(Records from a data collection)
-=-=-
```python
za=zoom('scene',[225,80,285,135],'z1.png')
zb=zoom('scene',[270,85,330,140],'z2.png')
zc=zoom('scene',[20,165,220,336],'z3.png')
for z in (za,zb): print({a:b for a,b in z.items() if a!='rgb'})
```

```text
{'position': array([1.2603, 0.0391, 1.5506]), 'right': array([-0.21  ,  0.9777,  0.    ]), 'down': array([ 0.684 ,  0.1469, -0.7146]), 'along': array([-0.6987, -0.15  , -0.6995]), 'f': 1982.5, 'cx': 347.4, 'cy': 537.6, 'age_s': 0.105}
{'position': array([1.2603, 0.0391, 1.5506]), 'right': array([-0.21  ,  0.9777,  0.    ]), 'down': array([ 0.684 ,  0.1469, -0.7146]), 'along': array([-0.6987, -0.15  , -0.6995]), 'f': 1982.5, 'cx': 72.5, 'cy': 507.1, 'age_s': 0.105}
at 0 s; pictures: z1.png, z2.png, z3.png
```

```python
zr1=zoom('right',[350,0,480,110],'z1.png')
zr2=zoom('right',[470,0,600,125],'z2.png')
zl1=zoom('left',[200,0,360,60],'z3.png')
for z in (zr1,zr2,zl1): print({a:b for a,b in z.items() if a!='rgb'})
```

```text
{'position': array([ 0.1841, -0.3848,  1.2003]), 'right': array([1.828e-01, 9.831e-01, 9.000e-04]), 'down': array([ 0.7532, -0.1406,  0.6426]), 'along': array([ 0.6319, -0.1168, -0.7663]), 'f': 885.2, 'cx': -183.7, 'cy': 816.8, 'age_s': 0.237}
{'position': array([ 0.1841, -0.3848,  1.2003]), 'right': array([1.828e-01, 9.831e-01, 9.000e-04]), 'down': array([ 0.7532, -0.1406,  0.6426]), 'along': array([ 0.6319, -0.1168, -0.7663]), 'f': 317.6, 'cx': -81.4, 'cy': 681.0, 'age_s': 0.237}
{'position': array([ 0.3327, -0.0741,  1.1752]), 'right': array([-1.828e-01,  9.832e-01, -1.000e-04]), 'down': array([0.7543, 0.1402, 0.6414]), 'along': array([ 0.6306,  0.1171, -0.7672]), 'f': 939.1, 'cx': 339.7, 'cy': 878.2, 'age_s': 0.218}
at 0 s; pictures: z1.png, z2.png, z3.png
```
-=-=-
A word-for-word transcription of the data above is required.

```python
za=zoom('scene',[225,80,285,135],'z1.png')
zb=zoom('scene',[270,85,330,140],'z2.png')
zc=zoom('scene',[20,165,220,336],'z3.png')
for z in (za,zb): print({a:b for a,b in z.items() if a!='rgb'})
```

```text
{'position': array([1.2603, 0.0391, 1.5506]), 'right': array([-0.21  ,  0.9777,  0.    ]), 'down': array([ 0.684 ,  0.1469, -0.7146]), 'along': array([-0.6987, -0.15  , -0.6995]), 'f': 1982.5, 'cx': 347.4, 'cy': 537.6, 'age_s': 0.105}
{'position': array([1.2603, 0.0391, 1.5506]), 'right': array([-0.21  ,  0.9777,  0.    ]), 'down': array([ 0.684 ,  0.1469, -0.7146]), 'along': array([-0.6987, -0.15  , -0.6995]), 'f': 1982.5, 'cx': 72.5, 'cy': 507.1, 'age_s': 0.105}
at 0 s; pictures: z1.png, z2.png, z3.png
```

```python
zr1=zoom('right',[350,0,480,110],'z1.png')
zr2=zoom('right',[470,0,600,125],'z2.png')
zl1=zoom('left',[200,0,360,60],'z3.png')
for z in (zr1,zr2,zl1): print({a:b for a,b in z.items() if a!='rgb'})
```

```text
{'position': array([ 0.1841, -0.3848,  1.2003]), 'right': array([1.828e-01, 9.831e-01, 9.000e-04]), 'down': array([ 0.7532, -0.1406,  0.6426]), 'along': array([ 0.6319, -0.1168, -0.7663]), 'f': 885.2, 'cx': -183.7, 'cy': 816.8, 'age_s': 0.237}
{'position': array([ 0.1841, -0.3848,  1.2003]), 'right': array([1.828e-01, 9.831e-01, 9.000e-04]), 'down': array([ 0.7532, -0.1406,  0.6426]), 'along': array([ 0.6319, -0.1168, -0.7663]), 'f': 317.6, 'cx': -81.4, 'cy': 681.0, 'age_s': 0.237}
{'position': array([ 0.3327, -0.0741,  1.1752]), 'right': array([-1.828e-01,  9.832e-01, -1.000e-04]), 'down': array([0.7543, 0.1402, 0.6414]), 'along': array([ 0.6306,  0.1171, -0.7672]), 'f': 939.1, 'cx': 339.7, 'cy': 878.2, 'age_s': 0.218}
at 0 s; pictures: z1.png, z2.png, z3.png
```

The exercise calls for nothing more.